At the surprise of many (including owners of pre-existing companies already called “Alphabet”), Google’s co-founders, Larry Page and Sergey Brin, announced that the decision was made so that Google could continue its legacy as the most-used search engine in the world while its now-sister companies continue to evolve the world outside of the web.
For instance, while Google will keep Google Android, Google Maps, Google Now, Google Earth, Google Docs, Gmail, (the list of Google-founded applications is almost an A-Z list in itself), other ventures will be free to form their own identities under their own CEOs. Companies like Nest and Calico Labs, effectively the new “N” and “C” of the Alphabet structure, will have more autonomy and more capital for each venture to explore new innovations.
What does this mean for Google?
Another shift in ownership, that’s for sure. With Page and Brin operating as the new Alphabet brass (Page is the CEO and Brin is the President), Designated CEO Sundar Pichai will step up and take the mantle as the new Google CEO.

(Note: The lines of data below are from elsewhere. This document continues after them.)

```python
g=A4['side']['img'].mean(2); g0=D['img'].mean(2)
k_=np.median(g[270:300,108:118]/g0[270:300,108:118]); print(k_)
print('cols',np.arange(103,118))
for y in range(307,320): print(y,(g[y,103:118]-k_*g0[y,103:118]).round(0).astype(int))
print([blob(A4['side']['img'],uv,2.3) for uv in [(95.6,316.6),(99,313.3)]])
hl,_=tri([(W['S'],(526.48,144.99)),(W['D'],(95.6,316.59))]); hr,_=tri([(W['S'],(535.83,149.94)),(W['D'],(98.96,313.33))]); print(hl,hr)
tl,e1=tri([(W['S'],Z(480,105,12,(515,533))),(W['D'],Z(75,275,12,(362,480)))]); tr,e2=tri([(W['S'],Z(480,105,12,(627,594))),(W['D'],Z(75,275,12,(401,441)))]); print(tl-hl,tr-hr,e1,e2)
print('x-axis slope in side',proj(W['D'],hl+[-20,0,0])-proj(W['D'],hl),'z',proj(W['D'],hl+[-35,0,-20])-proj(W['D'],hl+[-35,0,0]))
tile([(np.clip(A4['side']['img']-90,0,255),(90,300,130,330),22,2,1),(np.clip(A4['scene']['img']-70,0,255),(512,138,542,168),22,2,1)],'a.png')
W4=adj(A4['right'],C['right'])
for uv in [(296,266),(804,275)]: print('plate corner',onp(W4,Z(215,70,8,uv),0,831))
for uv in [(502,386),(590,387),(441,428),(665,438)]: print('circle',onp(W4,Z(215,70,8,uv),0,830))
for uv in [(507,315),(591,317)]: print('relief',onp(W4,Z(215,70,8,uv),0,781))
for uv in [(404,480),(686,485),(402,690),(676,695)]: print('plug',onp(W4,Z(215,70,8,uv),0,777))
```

This doesn’t mean the end of innovations coming from Google. We’ll still see the same algorithm changes and ranking factors that have become more important over the years (mobile friendliness, robust content, and a great user experience), and odds are, we’ll see even more digital and online innovations from the company that has changed the landscape of the online world.
In fact, the announcement may point to an up-and-coming domain that first debuted in 2014. Alphabet has chosen abc.xyz as their domain, and while it’s certainly a cute nod to their new name (it may also be because abc.com and alphabet.com were taken), it may also be a sign that the .xyz domain will be on the rise due to its use by what will surely become the biggest tech company on Earth.
What does this mean for the world?
Alphabet (formerly known as just Google), owns hundreds of companies. Some are their own innovations (Google Green, Google Glass, and Google Fiber are excellent examples) and some have simply been obtained by Google due to their potential to change the world.
Below we’ve devised a small list of former Google projects that may find a place under the Alphabet restructuring.
- Calico Labs – Dedicated to anti-aging and longevity efforts
- Google Fiber – Google’s high-speed fiber-optic internet network
- Google Fi – Google’s wireless cell phone network
- Google Ventures – Using technology to improve people’s lives (Uber, Nest, DocuSign)
- Nest – Creation of a consumer-ready smart-home system.
- Sidewalk Labs – Using technology and design to improve city architecture and infrastructure
- Google X – The “longshot” division, including self-driving cars and delivery drones)
Included in these ventures are also independent acquisitions like Boston Dynamics. It is unclear how companies like these will fit into the larger Alphabet infrastructure, but they are expected to fit into the overall “Life Sciences” market funded by Calico Labs.
Google (sorry, Alphabet) plans on unveiling more details in September to give investors and future customers a clearer view into the restructuring and how their future will be branded.